Shelterforce recently learned of the deaths of two important figures in the tenants rights world, Joan Pransky and Michael McKee. Pat Morrissy, a co-founder of Shelterforce, and Miriam Axel-Lute, its editor in chief, offer appreciations of Pransky and McKee’s lives and work.
Joan Pransky: Lawyer and Organizer in New Jersey
Joan Pransky, New Jersey’s most sought-after tenant lawyer, died on Oct. 22 at the age of 79. Pransky, a resident of Montclair, New Jersey, was a tireless advocate for tenants’ rights and an early member of the Shelterforce Collective, the group of tenant activists who started this publication in the mid-1970. She played a pivotal role in the growth of the tenant movement in New Jersey and the advancement of tenant protections written into state law. She was a unique blend of a sharp, creative, and persistent lawyer and a community organizer.
Pransky defended municipal rent ordinances all over the state from legal attacks by landlords and the real estate industry. She represented tenant groups against greedy landlords who made end runs around the law trying to displace poor and working-class tenants. She authored municipal ordinances requiring emergency repairs and landlord security deposits.
Pransky was a fierce tenant advocate, and as such was a target for a particularly biased judge who harassed poor tenants and their Legal Services lawyers. She worked successfully with tenant leaders to see that judge’s term come to an early end.

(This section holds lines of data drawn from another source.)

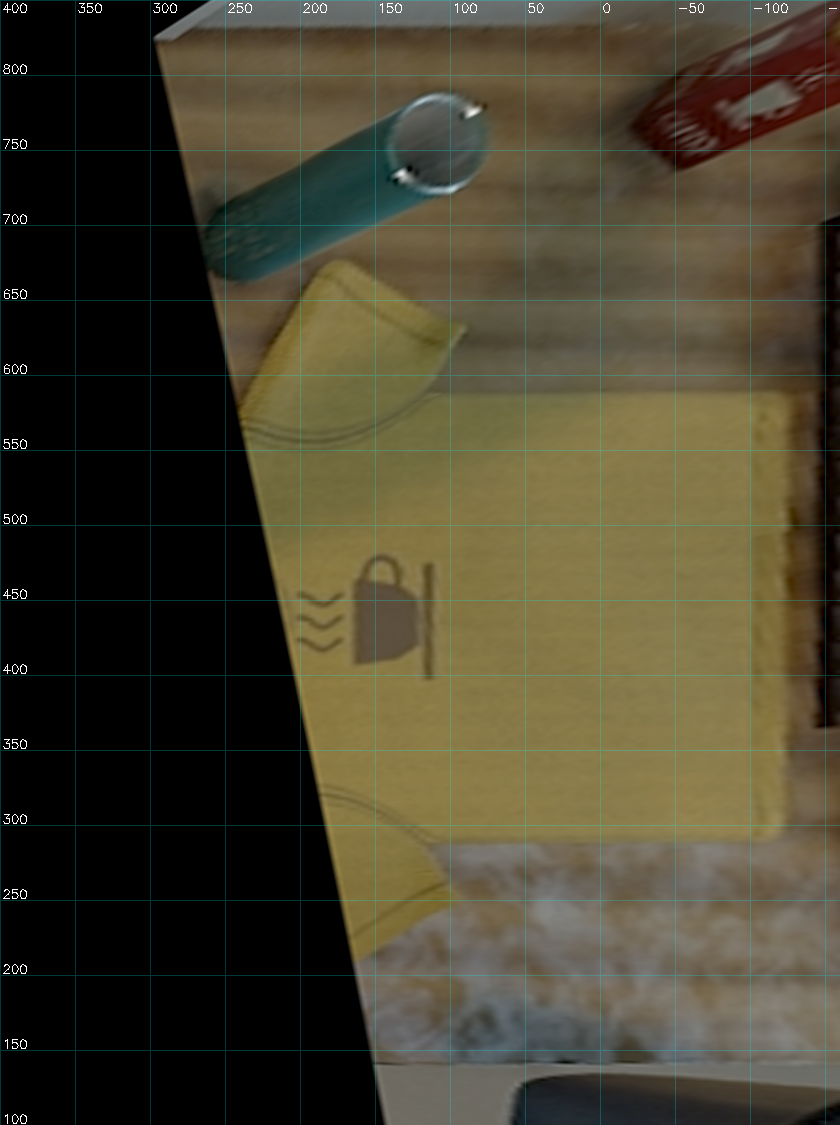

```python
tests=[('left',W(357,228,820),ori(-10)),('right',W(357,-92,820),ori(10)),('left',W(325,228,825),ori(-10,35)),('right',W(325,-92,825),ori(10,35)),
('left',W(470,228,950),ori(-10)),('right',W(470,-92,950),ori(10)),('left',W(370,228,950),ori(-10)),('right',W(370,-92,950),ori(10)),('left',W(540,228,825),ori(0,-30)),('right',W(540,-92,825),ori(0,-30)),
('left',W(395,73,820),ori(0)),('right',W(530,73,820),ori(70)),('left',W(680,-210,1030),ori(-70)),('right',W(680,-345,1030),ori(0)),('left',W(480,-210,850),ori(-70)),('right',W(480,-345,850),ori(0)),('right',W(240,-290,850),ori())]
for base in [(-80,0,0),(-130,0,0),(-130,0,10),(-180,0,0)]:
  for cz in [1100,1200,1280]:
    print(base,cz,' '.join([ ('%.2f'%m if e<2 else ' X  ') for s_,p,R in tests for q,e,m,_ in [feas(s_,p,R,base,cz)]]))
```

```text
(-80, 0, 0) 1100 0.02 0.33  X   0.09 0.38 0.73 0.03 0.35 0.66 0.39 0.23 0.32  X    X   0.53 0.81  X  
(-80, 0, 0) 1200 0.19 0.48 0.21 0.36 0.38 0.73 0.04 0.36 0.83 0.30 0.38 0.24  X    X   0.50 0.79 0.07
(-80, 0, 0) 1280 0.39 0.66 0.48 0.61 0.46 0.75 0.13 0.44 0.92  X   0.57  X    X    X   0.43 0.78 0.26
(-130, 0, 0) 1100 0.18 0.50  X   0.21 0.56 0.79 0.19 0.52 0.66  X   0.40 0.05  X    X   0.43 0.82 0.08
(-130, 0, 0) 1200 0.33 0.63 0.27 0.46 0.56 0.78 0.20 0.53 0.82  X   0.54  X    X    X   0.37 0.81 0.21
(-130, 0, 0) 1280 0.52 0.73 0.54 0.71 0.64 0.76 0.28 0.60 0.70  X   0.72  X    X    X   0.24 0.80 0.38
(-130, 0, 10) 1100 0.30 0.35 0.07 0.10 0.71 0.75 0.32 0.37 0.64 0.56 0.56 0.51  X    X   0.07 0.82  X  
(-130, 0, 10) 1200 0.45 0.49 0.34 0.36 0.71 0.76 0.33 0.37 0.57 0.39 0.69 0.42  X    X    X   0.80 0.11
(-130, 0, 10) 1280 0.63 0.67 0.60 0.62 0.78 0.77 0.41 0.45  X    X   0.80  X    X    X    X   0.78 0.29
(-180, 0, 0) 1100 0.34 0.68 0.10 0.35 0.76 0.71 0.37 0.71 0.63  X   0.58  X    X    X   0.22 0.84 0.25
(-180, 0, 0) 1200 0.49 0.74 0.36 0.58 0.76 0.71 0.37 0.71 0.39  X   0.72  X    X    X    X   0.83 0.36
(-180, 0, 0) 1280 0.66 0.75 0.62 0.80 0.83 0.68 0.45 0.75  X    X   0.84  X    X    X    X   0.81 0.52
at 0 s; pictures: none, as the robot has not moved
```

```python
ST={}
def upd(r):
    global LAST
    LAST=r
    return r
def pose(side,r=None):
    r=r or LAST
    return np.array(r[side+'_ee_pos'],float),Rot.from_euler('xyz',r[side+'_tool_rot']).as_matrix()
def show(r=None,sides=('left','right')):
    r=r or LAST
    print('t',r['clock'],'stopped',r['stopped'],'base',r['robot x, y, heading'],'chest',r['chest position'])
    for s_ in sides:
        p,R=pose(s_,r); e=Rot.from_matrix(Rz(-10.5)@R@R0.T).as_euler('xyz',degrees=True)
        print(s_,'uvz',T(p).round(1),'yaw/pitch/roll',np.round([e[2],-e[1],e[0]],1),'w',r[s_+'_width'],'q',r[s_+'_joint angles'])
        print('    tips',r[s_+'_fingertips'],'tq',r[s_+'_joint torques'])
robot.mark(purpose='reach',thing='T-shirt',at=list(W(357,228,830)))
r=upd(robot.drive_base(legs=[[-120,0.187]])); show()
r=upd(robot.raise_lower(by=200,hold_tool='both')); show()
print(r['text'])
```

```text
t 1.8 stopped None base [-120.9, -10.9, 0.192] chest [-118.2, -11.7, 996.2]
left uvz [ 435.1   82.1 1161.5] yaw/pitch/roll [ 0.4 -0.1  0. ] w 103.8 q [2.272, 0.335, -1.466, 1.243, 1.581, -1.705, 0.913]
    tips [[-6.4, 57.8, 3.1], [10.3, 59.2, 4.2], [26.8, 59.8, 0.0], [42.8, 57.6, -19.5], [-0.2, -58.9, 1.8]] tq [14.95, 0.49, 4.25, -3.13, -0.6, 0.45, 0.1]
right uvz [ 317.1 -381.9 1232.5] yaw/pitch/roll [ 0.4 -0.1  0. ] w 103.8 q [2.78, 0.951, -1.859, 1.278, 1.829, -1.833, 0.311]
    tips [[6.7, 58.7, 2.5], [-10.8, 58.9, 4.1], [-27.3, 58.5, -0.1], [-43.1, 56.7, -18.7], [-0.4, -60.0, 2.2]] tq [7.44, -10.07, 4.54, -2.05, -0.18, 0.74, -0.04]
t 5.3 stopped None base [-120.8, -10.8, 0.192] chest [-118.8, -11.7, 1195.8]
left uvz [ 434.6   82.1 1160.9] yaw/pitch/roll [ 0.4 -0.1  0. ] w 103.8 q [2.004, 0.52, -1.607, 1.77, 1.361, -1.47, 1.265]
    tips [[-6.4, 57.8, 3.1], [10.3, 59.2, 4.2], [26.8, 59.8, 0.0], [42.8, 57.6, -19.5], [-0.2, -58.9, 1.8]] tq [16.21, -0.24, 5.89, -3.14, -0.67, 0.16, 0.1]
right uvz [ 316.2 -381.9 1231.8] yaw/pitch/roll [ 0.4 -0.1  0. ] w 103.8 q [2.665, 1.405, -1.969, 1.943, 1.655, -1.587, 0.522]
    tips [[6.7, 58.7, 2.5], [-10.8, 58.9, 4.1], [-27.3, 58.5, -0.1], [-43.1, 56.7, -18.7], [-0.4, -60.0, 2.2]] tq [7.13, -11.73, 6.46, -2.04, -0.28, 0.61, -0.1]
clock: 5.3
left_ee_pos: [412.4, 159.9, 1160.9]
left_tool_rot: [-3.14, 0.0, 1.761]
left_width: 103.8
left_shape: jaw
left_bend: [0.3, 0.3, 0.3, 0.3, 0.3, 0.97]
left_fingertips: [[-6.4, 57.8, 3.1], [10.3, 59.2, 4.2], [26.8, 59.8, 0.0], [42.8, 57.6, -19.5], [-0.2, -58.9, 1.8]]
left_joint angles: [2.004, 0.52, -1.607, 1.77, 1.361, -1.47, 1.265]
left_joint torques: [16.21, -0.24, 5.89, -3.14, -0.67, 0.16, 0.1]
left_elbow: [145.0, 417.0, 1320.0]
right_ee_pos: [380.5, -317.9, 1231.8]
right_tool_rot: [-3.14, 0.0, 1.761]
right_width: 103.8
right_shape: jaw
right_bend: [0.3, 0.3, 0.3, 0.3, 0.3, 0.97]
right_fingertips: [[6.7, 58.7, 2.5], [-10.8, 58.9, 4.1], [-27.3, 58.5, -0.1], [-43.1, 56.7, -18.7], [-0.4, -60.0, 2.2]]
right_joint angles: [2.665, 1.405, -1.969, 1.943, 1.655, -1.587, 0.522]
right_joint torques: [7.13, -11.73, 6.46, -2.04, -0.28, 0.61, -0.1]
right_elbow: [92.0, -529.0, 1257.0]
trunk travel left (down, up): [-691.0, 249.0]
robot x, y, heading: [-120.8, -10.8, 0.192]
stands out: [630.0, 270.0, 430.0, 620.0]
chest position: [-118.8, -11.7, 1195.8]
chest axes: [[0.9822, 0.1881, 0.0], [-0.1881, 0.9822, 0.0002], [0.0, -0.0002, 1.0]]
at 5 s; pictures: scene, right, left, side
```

In 1973, fresh out of law school, Pransky joined the Housing Unit at Essex Newark Legal Services, a specialized group of tenant lawyers who worked to empower tenant leaders and their tenant organizations. Pransky became a board member, and then vice president and legal counsel, of the New Jersey Tenant Organization and served as an adviser to New Jersey Citizen Action, a statewide labor and community coalition. She guided law students at Seton Hall and Rutgers law schools in how to effectively represent tenants and empower them at the same time.
Pransky worked closely with Shelterforce’s founders in Orange and East Orange, New Jersey, as they organized with tenants, and she authored articles for the publication in its early years.
Pransky never gave up defending tenants after most of her comrades had retired. She was a loyal friend to all the organizers and advocates she worked with over the decades and left an indelible imprint on New Jersey’s movement for better housing. She will be missed by so many.
—Patrick Morrissy, a co-founder of Shelterforce and the author of Staking Our Claim: The Fight for Better Housing in the 1970s.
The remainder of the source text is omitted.